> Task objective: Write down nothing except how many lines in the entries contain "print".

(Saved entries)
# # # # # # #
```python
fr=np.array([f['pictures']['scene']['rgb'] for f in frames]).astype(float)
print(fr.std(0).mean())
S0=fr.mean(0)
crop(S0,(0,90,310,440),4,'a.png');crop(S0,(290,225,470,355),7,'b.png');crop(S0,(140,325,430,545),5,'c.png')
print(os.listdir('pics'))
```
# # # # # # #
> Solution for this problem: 2